Kaygıyı Doğal Olarak Azaltmanın 5 Yolu
Bazı kaygılar hayatın tipik bir parçasıdır. Yoğun bir dünyada yaşamanın bir yan ürünü. Kaygıları azaltmanın yolları nelerdir?
Aslında kaygı tamamen kötü değildir. Tehlikenin farkında olmanızı sağlar, organize ve hazırlıklı kalmanız için sizi motive eder ve riskleri hesaplamanıza yardımcı olur. Yine de kaygı günlük bir tekrar haline geldiğinde, çığ gibi büyümeden harekete geçme zamanıdır. Kontrolsüz kaygı yaşam kalitenizi büyük ölçüde etkileyebilir. Aşağıdaki fikirleri deneyerek kontrolü ele alın.
Kaygı nedir?
Anksiyete, vücudunuzun strese verdiği doğal tepkidir. Bu, araştırmacıların genetikten çevreye ve beyin kimyasına kadar uzanan bir yelpazede olduğuna inandıkları faktörlerin bir kombinasyonundan kaynaklanabilecek bir korku veya endişe hissidir.

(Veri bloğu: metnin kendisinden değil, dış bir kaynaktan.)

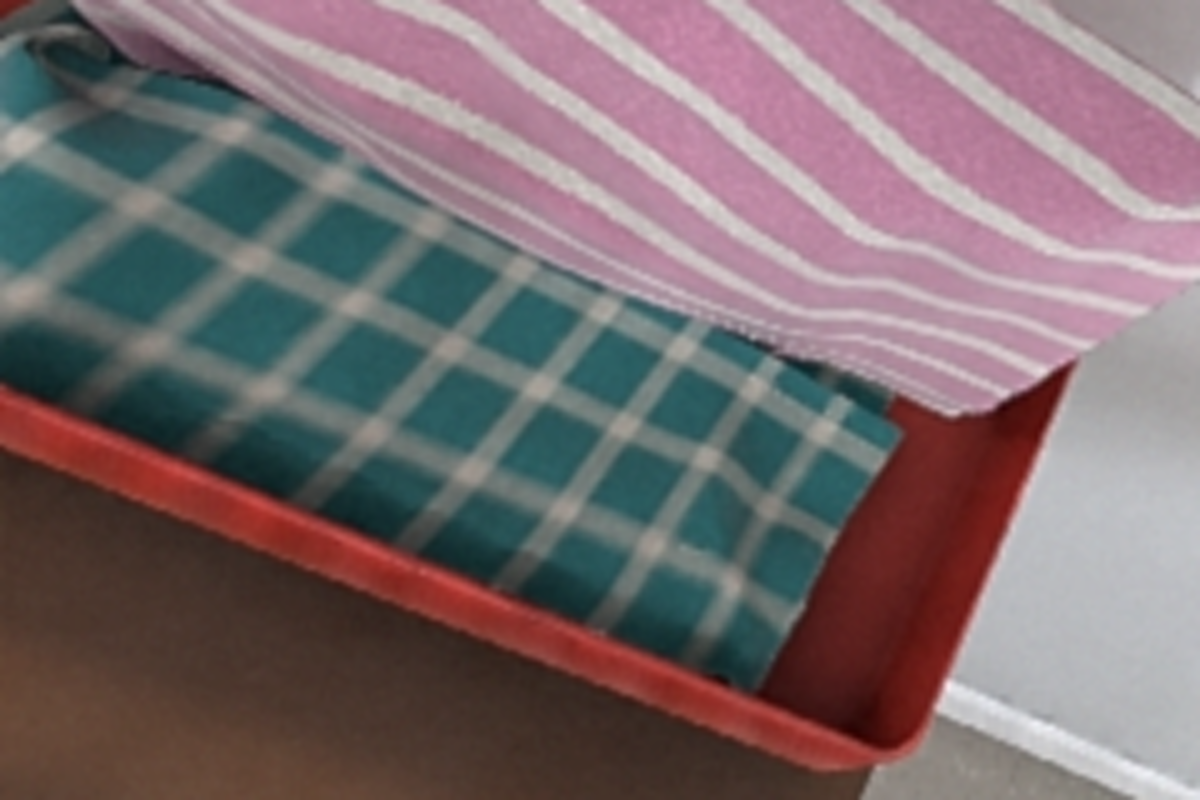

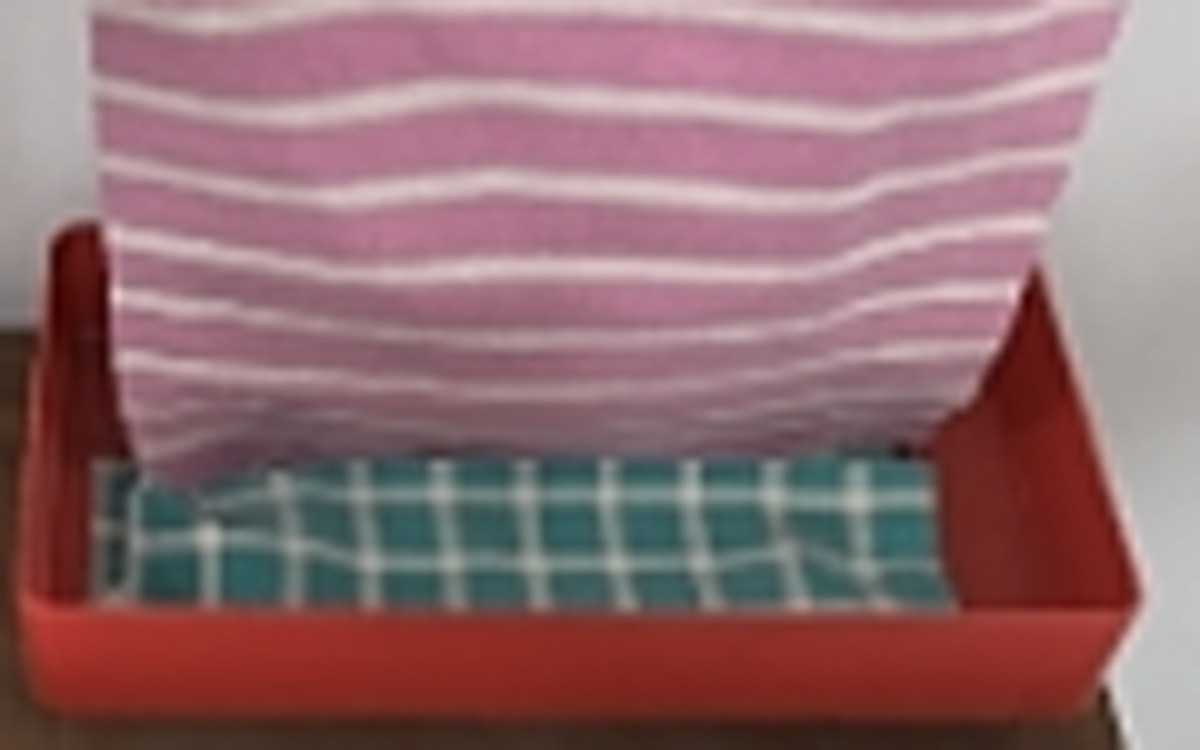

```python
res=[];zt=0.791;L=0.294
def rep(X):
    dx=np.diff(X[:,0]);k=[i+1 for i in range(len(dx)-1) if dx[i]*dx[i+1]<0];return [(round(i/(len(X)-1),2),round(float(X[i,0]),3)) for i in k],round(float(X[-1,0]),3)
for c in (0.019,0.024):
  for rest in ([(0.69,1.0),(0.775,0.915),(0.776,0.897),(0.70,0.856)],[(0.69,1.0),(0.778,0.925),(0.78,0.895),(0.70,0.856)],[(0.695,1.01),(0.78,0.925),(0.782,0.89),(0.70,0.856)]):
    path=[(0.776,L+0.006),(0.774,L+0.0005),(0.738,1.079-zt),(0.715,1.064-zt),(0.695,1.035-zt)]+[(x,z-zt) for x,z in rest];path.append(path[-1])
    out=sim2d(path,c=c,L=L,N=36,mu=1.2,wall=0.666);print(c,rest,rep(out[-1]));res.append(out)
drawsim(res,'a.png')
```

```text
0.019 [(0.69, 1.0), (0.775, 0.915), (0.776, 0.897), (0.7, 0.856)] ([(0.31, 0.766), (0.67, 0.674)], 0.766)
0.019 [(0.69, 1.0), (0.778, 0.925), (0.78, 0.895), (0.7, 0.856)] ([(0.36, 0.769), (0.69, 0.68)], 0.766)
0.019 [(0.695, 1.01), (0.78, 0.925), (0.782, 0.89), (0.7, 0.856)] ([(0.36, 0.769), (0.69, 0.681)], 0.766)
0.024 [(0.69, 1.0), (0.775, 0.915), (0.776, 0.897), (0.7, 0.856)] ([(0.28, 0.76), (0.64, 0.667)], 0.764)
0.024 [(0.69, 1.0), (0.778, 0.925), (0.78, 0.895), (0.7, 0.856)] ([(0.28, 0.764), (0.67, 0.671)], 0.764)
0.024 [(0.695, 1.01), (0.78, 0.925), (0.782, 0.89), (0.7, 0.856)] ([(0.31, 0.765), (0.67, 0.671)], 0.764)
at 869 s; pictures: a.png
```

Bazı yaygın kaygı belirtileri şunlardır:
hızlı kalp atışı
hızı hızlı nefes alma
huzursuzluk
odaklanmada zorluk
Bununla birlikte, kaygının kendini farklı insanlar için farklı şekillerde gösterebileceğini unutmamak önemlidir. Bir kişi midesinde kelebek hissi yaşarken, bir diğeri panik atak, kabus veya acı verici düşüncelere sahip olabilir. Bununla birlikte, günlük kaygı ve kaygı bozuklukları arasında bir fark vardır. Yeni veya stresli bir şey hakkında endişeli hissetmek bir şeydir, ancak kontrol edilemez veya aşırı bir noktaya geldiğinde ve yaşam kalitenizi etkilemeye başladığında, bu bir rahatsızlık olabilir.
Kaygı için 5 doğal çözüm
1. Aktif kalın
Düzenli egzersiz sadece fiziksel sağlıkla ilgili değildir – aynı zamanda zihinsel sağlığınıza da çok yardımcı olabilir. 2013 yılında yapılan bir araştırma, yüksek düzeyde fiziksel aktivite bildiren anksiyete bozukluğu olan kişilerin, gelişen anksiyete semptomlarına karşı daha iyi korunduğunu buldu. Bu çeşitli nedenlerle olabilir. Egzersiz, dikkatinizi sizi endişelendiren bir şeyden uzaklaştırabilir. Kalp atış hızınızı yükseltmek aynı zamanda beyin kimyasını değiştirerek anksiyete önleyici nörokimyasallar için daha fazla alan yaratır.
2. Alkolden Uzak Durun
Doğal bir yatıştırıcı olduğu için alkol içmek ilk başta avantaj sağlayabilir. Bununla birlikte, araştırma, kaygı bozuklukları ve alkol kullanım bozukluğunun (AUD) el ele ortaya çıkmasıyla kaygı ve alkol tüketimi arasında bir bağlantı olduğunu öne sürüyor. Sürekli alkol tüketimi, belirli kaygı semptomlarına yol açabilecek bir dengesizlik yaratır.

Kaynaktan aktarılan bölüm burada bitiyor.